(口語訳聖書 マルコによる福音書6章6a−13節)
杖と履物以外に何も持たせずに派遣したのは、十二人の弟子たちが「ただ神の恵みによって」宣教するためであった。しかも会得だけでなく、体得を求めた。今日の夕飯が食べられるかどうか、今晩宿る場所が見つかるかどうか分からない環境に身を置くことで、弟子達は今日の命が神の恵みによることを知る。恵みのその日暮らしが始まる。
空手に見える弟子達の手にはただ「汚れた霊に対する権能」のみが授けられる。これは諸々の悪しき力を駆逐し、人々を解放する不可視の神の力である。

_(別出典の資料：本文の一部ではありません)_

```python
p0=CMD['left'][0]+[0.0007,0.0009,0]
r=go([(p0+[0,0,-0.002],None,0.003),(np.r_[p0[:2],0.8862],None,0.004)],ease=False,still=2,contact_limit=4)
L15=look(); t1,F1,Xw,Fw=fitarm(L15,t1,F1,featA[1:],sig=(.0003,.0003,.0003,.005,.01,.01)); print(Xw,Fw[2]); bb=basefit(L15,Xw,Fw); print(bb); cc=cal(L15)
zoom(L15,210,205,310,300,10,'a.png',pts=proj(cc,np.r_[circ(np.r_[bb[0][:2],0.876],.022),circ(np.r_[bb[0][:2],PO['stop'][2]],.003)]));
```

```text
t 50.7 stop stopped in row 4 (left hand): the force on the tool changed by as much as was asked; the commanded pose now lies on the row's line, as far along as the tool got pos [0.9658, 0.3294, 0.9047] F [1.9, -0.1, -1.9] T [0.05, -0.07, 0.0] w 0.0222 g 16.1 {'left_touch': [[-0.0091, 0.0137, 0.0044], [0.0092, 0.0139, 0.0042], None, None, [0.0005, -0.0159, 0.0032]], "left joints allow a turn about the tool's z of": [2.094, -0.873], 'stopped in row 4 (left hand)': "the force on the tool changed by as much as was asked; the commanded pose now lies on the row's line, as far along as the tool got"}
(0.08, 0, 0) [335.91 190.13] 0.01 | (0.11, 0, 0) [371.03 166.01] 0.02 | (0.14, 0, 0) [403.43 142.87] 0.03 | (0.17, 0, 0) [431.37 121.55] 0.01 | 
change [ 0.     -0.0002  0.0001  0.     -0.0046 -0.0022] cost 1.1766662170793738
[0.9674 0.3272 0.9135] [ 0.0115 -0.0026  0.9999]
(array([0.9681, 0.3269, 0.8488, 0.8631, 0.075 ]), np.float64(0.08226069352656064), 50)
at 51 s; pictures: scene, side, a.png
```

「遣わす」という言葉は弟子たちが「使者」であることを表している。使者の務めは口頭で、あるいは文書にて情報を伝達することにある。彼らはキリストの手紙を携えている。神の力はここに宿る。
私たちにできることはこの手紙を手渡すことだ。福音の説教、証、たわいもない世間話、握手、あらゆる仕方でこの手紙は贈られていく。無理だろうとどこかで諦めている自分がいたとしても、大丈夫だ。手紙は届く。信じれ(秋田弁)。ほんの小さなことを通して手紙は届くのだ。